Dari kekurangan praktis, Resolusi 57 diharapkan dapat membuka jalan, menghilangkan hambatan kelembagaan, dan menciptakan mekanisme yang fleksibel bagi petani dan koperasi untuk secara langsung menerapkan, memiliki, dan mengomersialkan inovasi. Ketika hak-hak kreatif dilindungi, petani akan benar-benar menjadi "subjek inovasi".
Perwakilan Koperasi Jamur Tam Dao berharap bahwa resolusi tersebut akan segera menciptakan koridor hukum yang lebih menguntungkan bagi petani untuk diakui sebagai inovator dan hak-hak sah mereka dilindungi.
Di Ca Mau, semangat inovasi juga menyebar dengan kuat.

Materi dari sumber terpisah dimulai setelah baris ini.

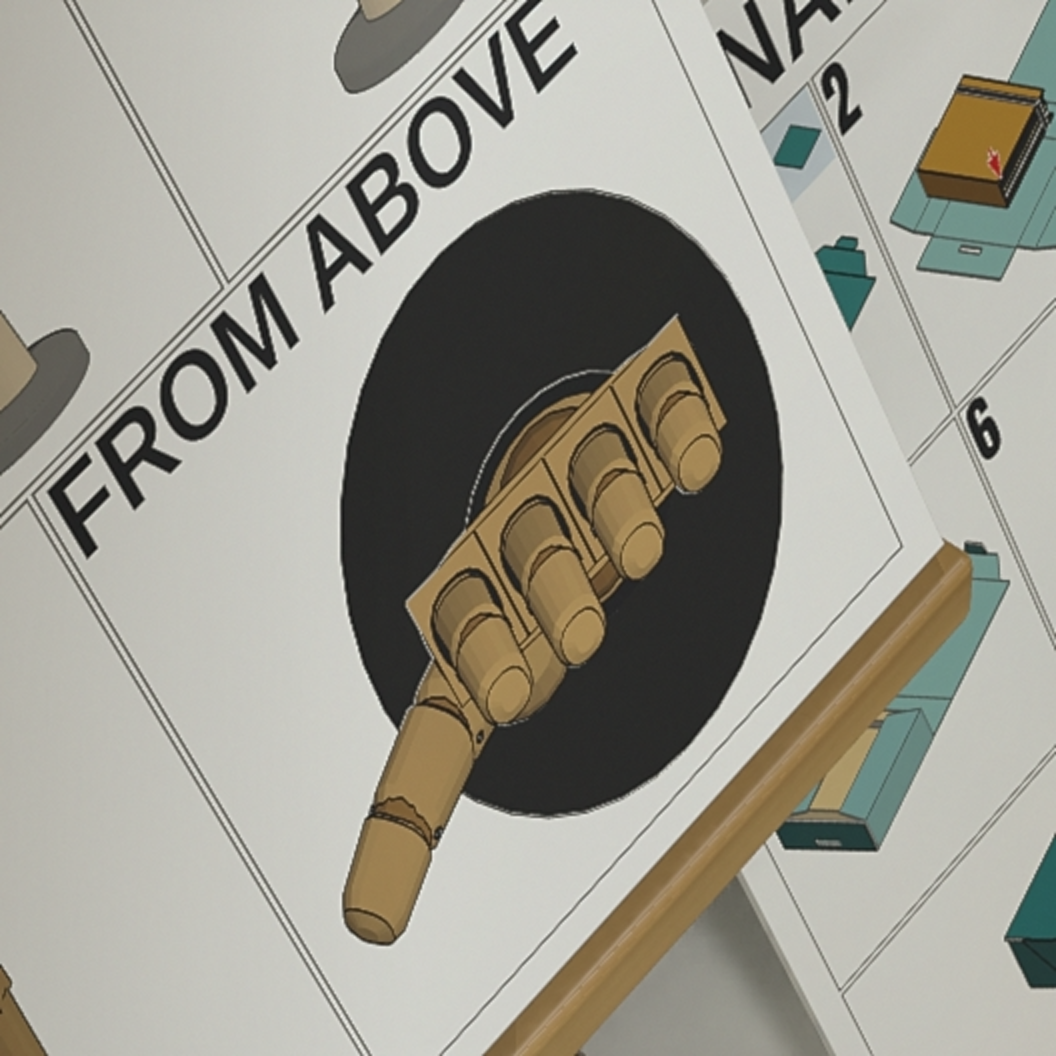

Koperasi Pertanian Ba Dinh secara proaktif telah menerapkan perangkat lunak FaceFarm untuk memantau produksi, WACA untuk mengelola keuangan, menerapkan faktur elektronik, tanda tangan digital, dan pembayaran digital; dan pada saat yang sama, menggunakan drone untuk menabur dan menyemprot, yang membantu mengurangi biaya hingga 12% per panen.

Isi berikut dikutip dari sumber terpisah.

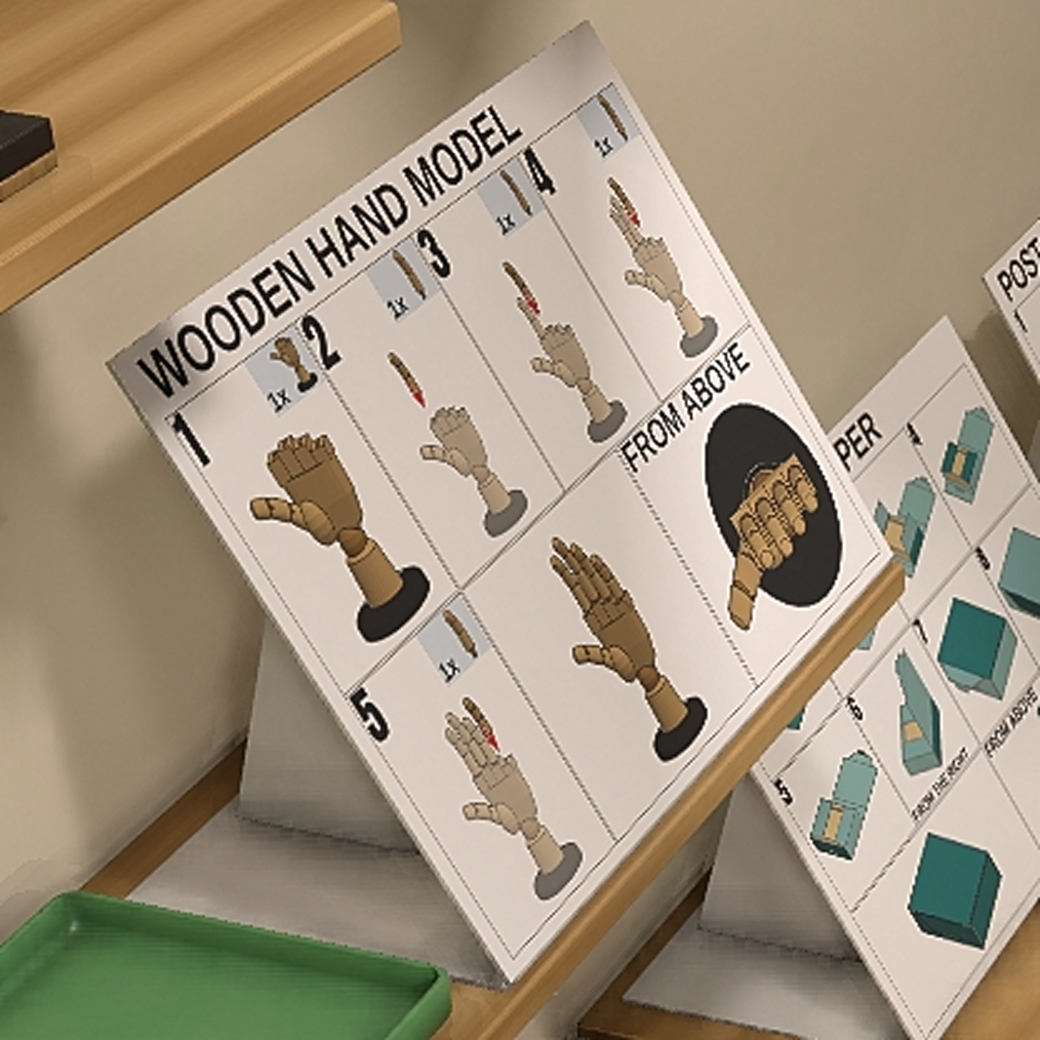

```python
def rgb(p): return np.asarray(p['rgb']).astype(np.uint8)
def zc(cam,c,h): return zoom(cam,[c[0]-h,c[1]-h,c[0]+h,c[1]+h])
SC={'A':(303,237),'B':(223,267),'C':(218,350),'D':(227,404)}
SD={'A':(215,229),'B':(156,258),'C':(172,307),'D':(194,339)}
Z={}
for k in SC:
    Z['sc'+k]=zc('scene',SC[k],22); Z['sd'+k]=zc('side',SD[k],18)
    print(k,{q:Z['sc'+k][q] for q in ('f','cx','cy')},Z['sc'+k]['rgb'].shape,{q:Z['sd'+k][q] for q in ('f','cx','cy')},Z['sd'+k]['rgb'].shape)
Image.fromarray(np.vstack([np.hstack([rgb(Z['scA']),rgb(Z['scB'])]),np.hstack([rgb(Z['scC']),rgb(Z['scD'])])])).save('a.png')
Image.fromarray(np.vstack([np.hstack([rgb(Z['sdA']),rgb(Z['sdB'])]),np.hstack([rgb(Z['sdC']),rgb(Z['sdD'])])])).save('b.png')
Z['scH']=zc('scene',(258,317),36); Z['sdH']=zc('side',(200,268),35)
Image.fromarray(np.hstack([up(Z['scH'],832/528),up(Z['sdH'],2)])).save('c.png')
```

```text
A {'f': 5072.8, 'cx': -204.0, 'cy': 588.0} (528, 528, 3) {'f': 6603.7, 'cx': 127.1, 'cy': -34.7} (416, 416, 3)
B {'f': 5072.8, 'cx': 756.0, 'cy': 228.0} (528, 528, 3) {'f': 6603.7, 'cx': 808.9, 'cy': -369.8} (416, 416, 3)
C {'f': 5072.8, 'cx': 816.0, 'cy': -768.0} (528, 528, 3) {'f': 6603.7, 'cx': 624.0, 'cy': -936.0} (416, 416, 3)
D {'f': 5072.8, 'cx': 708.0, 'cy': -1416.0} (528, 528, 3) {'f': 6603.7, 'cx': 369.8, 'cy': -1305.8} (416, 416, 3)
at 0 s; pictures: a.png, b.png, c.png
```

Koperasi berharap akan ada lebih banyak kebijakan yang mendukung transformasi digital.
Tak hanya produksi cerdas, Koperasi Ba Dinh juga mempromosikan e-commerce melalui TikTok, Facebook, Zalo, dan platform daring lainnya. Berkat hal tersebut, output konsumsi meningkat 20-30% hanya dalam satu tahun.
“Transformasi digital bukan lagi sebuah pilihan, melainkan sebuah jalan yang tak terelakkan,” tegas Bapak Nong Van Thach, Ketua Dewan Direksi Koperasi Ba Dinh.

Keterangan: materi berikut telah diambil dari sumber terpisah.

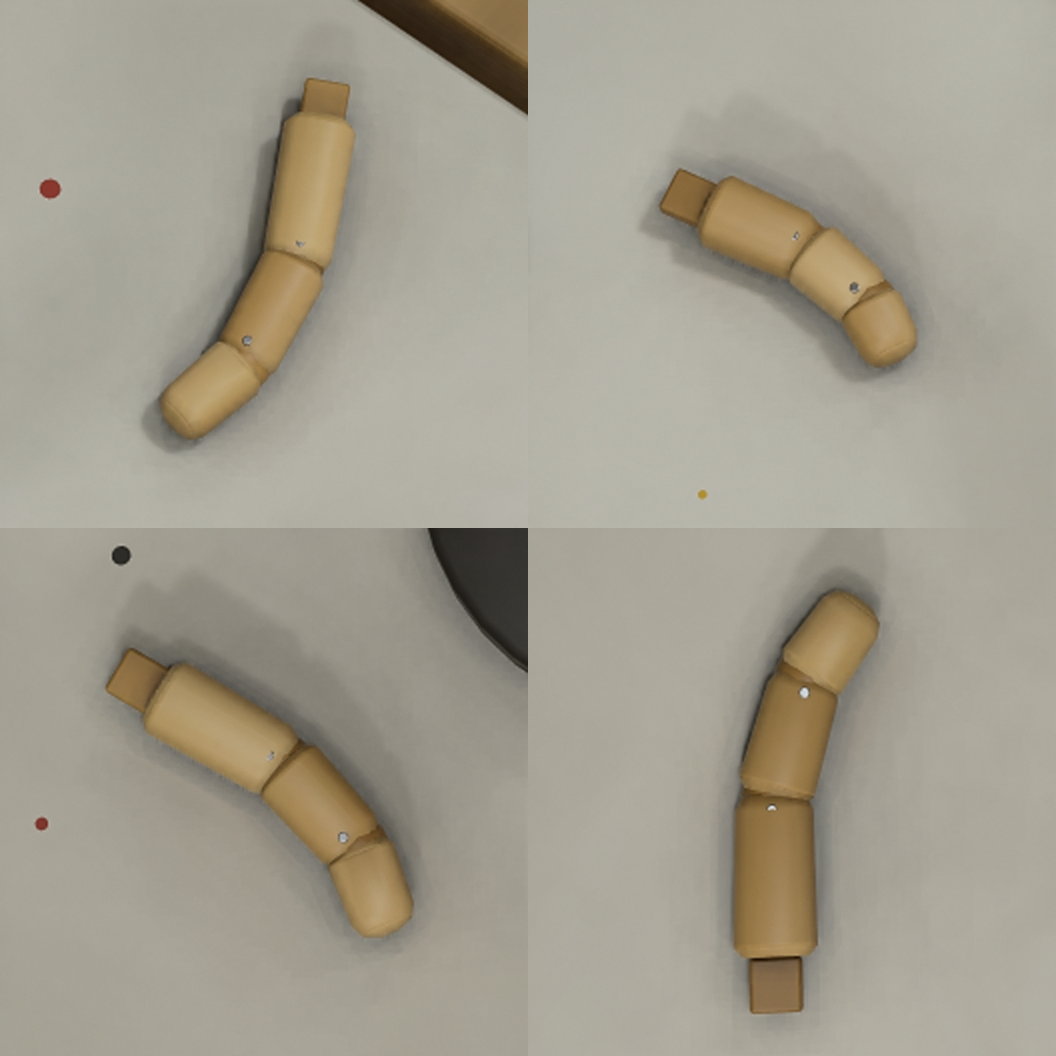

Meskipun Resolusi 57 telah membawa vitalitas baru bagi sektor ekonomi kolektif, proses penerapannya masih menghadapi banyak tantangan. Tantangan yang paling menonjol adalah keterbatasan modal dan sumber daya manusia berkualitas tinggi, yang menyulitkan koperasi skala kecil untuk mengakses program dukungan ilmu pengetahuan dan teknologi.
Selain itu, prosedur administratif di bidang sains dan teknologi masih rumit, serta regulasi tentang tender dan pemilihan unit pelaksana proyek belum sesuai, sehingga banyak inisiatif yang "ditangguhkan" sejak awal.
Mekanisme perlindungan kekayaan intelektual yang belum lengkap juga membuat petani dan koperasi ragu untuk mendaftarkan topik penelitian. Khususnya, transformasi digital di koperasi hanya terbatas pada penjualan daring, sementara langkah-langkah inti seperti manajemen digital, analisis data, atau produksi cerdas masih sulit diimplementasikan karena kurangnya infrastruktur teknis dan sumber daya digital.
Resolusi 57 bukan hanya sebuah orientasi, tetapi juga komitmen untuk bertindak guna “melepaskan kreativitas” di sektor ekonomi kolektif. Tiga arah utama diidentifikasi:
Pertama, mekanisme khusus untuk inisiatif akar rumput: Memungkinkan petani dan koperasi untuk secara langsung melakukan topik penelitian; menerima dukungan keuangan; mendapatkan pengakuan atas hasil dan perlindungan hak kekayaan intelektual.
Kedua, prioritaskan investasi infrastruktur digital untuk wilayah pedesaan dan koperasi : Infrastruktur jaringan, platform keterlacakan, perangkat lunak manajemen, dan lantai perdagangan elektronik perlu diterapkan secara luas. Model "Pasar produk daring untuk etnis minoritas dan wilayah pegunungan" dari Aliansi Koperasi Vietnam merupakan contoh yang perlu direplikasi.
Ketiga, Pelatihan SDM digital untuk koperasi : Manusia adalah pusat transformasi digital. Oleh karena itu, ribuan pelatihan tentang manajemen teknologi, e-commerce, dan komunikasi digital harus diterapkan secara sinkron dari tingkat pusat hingga daerah.
Koperasi mengharapkan bahwa Resolusi 57 tidak berhenti pada orientasi tetapi akan dikonkretkan melalui kebijakan dukungan infrastruktur, proyek percontohan, program pelatihan dan model penerapan praktis.
Aliansi Koperasi Vietnam diharapkan terus memainkan peran sebagai "jembatan", menghadirkan teknologi dan inovasi ke dalam kehidupan produksi, membantu koperasi tidak hanya "mengetahui", tetapi juga "melakukan", "berhasil", dan "berkembang secara berkelanjutan melalui teknologi".